I am here to deal with my fear of isolation, loneliness and loss. I have chosen my parents, sibling, partner, child, close friends, and my life circumstances so they can support my soul’s evolution.
My mother temporarily left me for 5 years when I was 10 years old. Then she permanently left my life when I was 26. By doing so, she first opened a hole in me as a young child, and then she made that hole graver, bigger and deeper by leaving this world altogether.
When my mum first left she prepared me for encountering a greater feeling of loneliness and loss later in my life. When she died, she has done all her preparation work for me to start searching and dealing with the fear of isolation and loss.
How that played in my life was that I was constantly looking for love, approval and acceptance from external sources. I did not know and was not thought to look for that inside of me, or rather – that I do not need to look for it because it is already there. I did not learn that I was perfect and divine as I was with all my strengths and weaknesses.
Instead, I developed characteristics such as insecurity, unlovability, strive for achievement and approval, self-doubt, self-consciousness, fear of rejection. And later in life – anxiety, depression, compulsiveness, control issues, anger, resentment, self-loathing, inability to see life for what it is as a joyful and beautiful experience.
My father was the one rejected from my mother. On many occasions. The last occasion -when she left him to look after their two daughters for 5 years. Although they both agreed this is the best for everybody, my dad has always felt betrayed, rejected, not recognised, not rewarded for his actions and efforts.
What he was preparing me for was how to deal with those difficult feelings when they arise in me too and the realisation that we don not need to be paid back for the good we have done. That we need to give willingly and unconditionally.
How that played in my life was that I thought life is a battle and that I have to fight for what I want. And that in itself is the (false) believe that we aren’t deserving of our needs, wishes and dreams. Also, that we aren’t worthy.
What I developed were attributes such as stubbornness, headstrongness, inflexibility, impulsiveness. And later in life – burn out, resentment, anger, disappointment and feelings of failure and inadequacy, also related to self-loathing, unworthiness and shame.
I am learning now that from a spiritual perspective everything is as it should be, as it was divinely planned by me and my soul group before I incarnated on the earth plane.
I am learning how to deal with the loss of my mother and sister. I am learning how to deal with the fear I will lose more people. I am learning how to refill the hole that that loss gouged out in me. I am learning how not to be afraid of being lonely. I am learning how to access love even if I am isolated and alone.
I am learning how to reach out to others, how to share with others, how to connect with others so I don’t have to do it all alone. But this is something new for me – it’s exposing, it’s vulnerable, it’s messy. I am learning that I never really am alone, that I always have choice – to open my heart for others and let them in.
I am learning to find love for myself and understand that people are friends not enemies, and I could let them help, or just be around me.

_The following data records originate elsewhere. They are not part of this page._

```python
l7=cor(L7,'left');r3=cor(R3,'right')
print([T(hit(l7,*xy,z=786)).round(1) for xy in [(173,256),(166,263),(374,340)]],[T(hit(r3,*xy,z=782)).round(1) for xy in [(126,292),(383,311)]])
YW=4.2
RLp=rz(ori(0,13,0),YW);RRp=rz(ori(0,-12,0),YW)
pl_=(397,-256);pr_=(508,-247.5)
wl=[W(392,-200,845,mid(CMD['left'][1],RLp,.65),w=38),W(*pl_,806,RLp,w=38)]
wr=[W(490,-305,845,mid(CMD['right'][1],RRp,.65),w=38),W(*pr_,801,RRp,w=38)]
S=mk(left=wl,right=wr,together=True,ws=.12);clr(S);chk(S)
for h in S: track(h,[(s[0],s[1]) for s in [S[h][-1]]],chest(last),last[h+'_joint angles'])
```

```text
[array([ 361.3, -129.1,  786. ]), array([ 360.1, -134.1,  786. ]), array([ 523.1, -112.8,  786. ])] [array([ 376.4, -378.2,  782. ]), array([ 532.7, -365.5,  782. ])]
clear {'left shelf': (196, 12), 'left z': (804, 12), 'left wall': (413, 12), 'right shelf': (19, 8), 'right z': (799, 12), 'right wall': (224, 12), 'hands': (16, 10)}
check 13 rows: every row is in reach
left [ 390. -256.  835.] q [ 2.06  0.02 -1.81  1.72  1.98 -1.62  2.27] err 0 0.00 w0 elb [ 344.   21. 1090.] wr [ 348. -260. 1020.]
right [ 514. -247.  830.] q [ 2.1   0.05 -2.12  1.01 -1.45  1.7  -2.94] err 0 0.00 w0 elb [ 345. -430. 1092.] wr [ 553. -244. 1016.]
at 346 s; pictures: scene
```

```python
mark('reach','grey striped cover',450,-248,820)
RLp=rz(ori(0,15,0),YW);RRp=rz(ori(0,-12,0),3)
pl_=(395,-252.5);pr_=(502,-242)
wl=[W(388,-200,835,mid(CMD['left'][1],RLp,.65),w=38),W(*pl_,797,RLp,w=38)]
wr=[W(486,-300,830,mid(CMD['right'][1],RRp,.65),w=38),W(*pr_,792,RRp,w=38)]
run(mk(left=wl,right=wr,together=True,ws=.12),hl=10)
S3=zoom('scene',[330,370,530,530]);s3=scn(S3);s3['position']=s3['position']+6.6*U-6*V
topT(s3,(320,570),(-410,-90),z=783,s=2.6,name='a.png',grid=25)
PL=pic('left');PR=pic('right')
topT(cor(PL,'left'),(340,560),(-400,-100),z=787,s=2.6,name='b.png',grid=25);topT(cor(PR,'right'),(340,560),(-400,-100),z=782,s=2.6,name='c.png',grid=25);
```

On the other hand, with my dad still very closely connected to me, I am learning that life is a gift, not a battlefield. That I need to be grateful for the things I already have. I am again learning to open my heart and let myself feel joy in the simplest things and that I need to focus on what I do have right now, rather than strive for more and more and more. I am learning that I need to surrender and accept myself and my circumstances as they are, that I do not need to fix, figure or sort anything out. I don’t even need to know why something is happening and also, that I don’t need to take all blame and guilt onto myself.
I am learning that I am perfect just the way I am, that I do not need to fix myself, that I am in fact allowed to be who I am with all my flaws and imperfections. And that has nothing to do with how others are – I’m learning to set boundaries with myself and others. Which ultimately means learning self-respect, self-care and self-worth.
A brave guess: In a recent past life I was somebody with influence and wealth. I did not need to worry about things such as security, stability and independence. I had a way of getting these for myself, I was used to it and thought I wouldn’t need to worry about it. But then something happened and that power was taken away from me. And with that – my pride, passion, self-respect and independence. My spirit and life were broken. Moreover, I was thrown out, forgotten, and left on my own devices. Everything and everyone that I once cared for and believed was my life – was taken away from me. With that – my sense of self was also lost. I had to deal with isolation and loneliness; resentment and anger; and possibly the need for revenge. I did not have a chance for revenge or redemption. I never forgave and I thought what was done to me was unjust and wrongful. I took all this with me to my grave.
In this life I need to restore my trust in humanity and understand that blaming the whole world won’t make the pain go away. And the fact that somebody did something unfair to me, doesn’t mean that everyone else would do the same. I need to restore my trust and innocence, I need to wash away the resentment and anger, I need to open my heart for people again. I need to learn to share my pain and not hold on to it. I need to forgive. I need to regain my sense of self. I need to stop wallowing in the mire of victim consciousness, and remember who I was before I was wronged. I need to remember the passion, confidence and grace that emanated from me.
Quiet confidence, grounded beauty, inner wisdom, foresight.